Question

A coil of 100 turns and 0.10 m\(^2\) area, making two rotations per second is placed in a 0.01 T uniform magnetic field perpendicular to its axis of rotation. The maximum voltage generated in the coil is:

• A. 0.1 V
• B. 12.56 V
• C. 1.256 V
• D. 0.628 V

Hint:

To find the maximum induced emf in a rotating coil, remember the formula involves the number of turns, area, magnetic field, and angular velocity.
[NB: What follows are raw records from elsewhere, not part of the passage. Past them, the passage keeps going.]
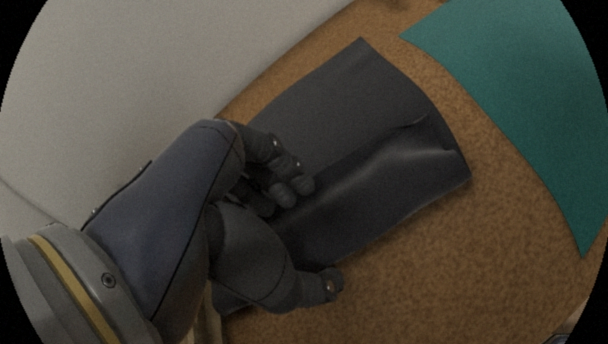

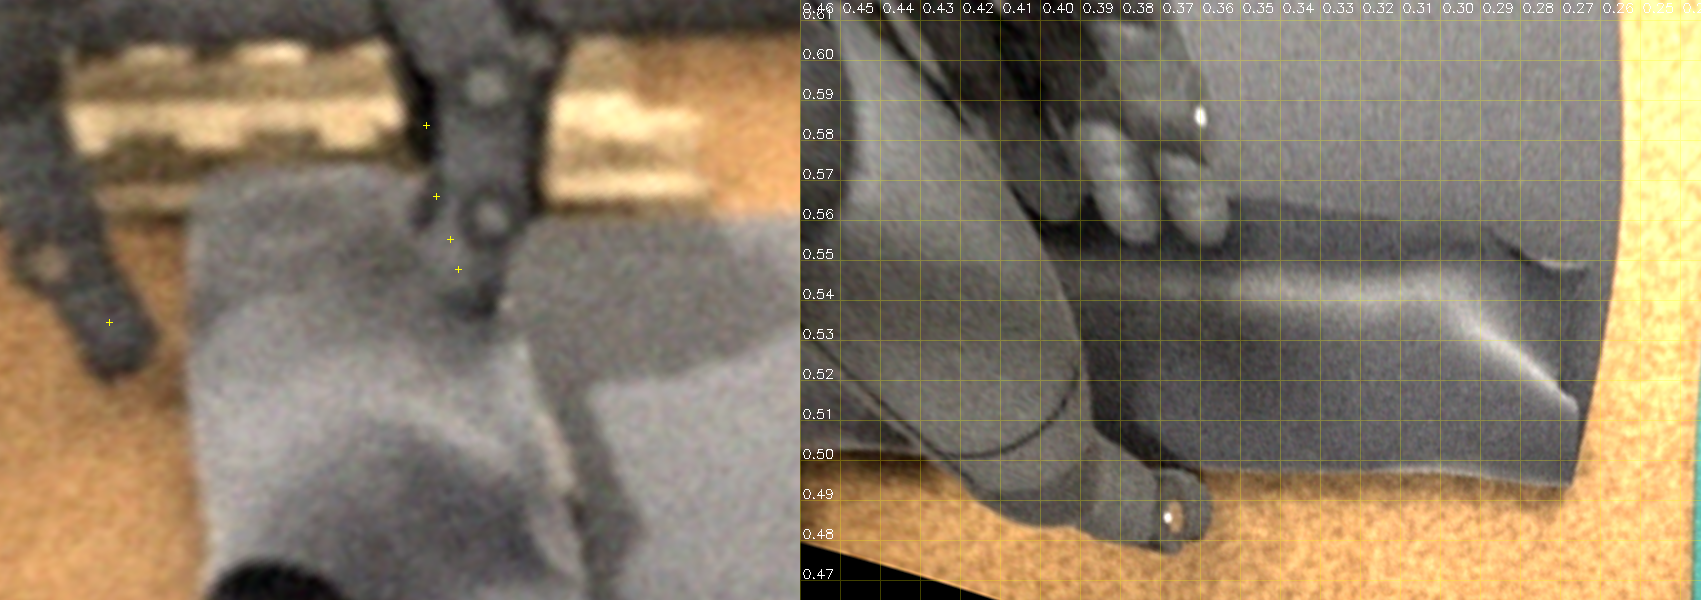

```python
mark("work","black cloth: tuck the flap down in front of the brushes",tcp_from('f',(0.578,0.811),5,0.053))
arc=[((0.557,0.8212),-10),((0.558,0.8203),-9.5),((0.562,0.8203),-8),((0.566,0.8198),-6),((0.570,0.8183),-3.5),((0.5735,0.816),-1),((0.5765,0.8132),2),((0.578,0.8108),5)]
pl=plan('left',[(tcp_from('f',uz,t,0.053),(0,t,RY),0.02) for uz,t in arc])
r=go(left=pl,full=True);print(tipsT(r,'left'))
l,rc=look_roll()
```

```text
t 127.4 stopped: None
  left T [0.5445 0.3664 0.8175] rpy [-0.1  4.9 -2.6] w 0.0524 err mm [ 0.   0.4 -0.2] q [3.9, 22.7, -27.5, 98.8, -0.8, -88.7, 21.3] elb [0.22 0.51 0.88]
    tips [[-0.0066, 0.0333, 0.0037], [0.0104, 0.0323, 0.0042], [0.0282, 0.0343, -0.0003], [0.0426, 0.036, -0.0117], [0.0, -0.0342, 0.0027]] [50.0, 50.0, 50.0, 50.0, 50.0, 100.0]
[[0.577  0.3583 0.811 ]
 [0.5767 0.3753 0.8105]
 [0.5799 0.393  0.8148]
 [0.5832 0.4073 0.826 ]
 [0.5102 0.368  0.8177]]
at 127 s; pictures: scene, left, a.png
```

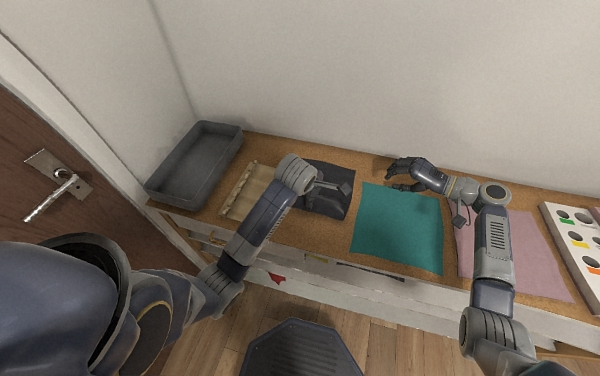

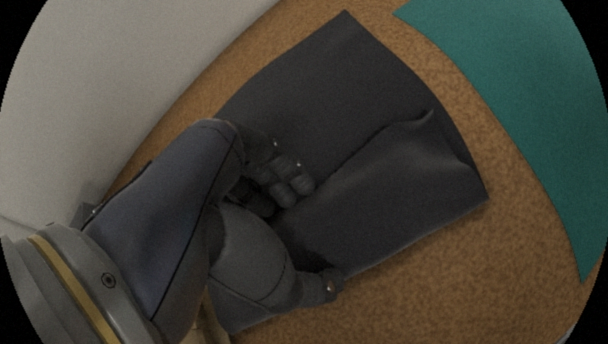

Angular velocity \( \omega \) is calculated as \( \omega = 2 \pi \times \text{frequency} \).

Answer 1

The Correct Option is C

The formula for the maximum induced emf in a coil rotating in a magnetic field is given by: \[ \mathcal{E}_{\text{max}} = N A B \omega \] Where: - \( \mathcal{E}_{\text{max}} \) is the maximum induced emf,
- \( N \) is the number of turns of the coil,
- \( A \) is the area of the coil,
- \( B \) is the magnetic field strength,
- \( \omega \) is the angular velocity of the coil.
Given: - \( N = 100 \) turns,
- \( A = 0.10 \, \text{m}^2 \),
- \( B = 0.01 \, \text{T} \),
- The coil makes 2 rotations per second, so \( \omega = 2\pi \times 2 = 4\pi \, \text{rad/s} \).
Substitute these values into the formula: \[ \mathcal{E}_{\text{max}} = 100 \times 0.10 \times 0.01 \times 4\pi \] \[ \mathcal{E}_{\text{max}} = 100 \times 0.10 \times 0.01 \times 12.566 \] \[ \mathcal{E}_{\text{max}} = 1.256 \, \text{V} \] Thus, the correct answer is 1.256 V.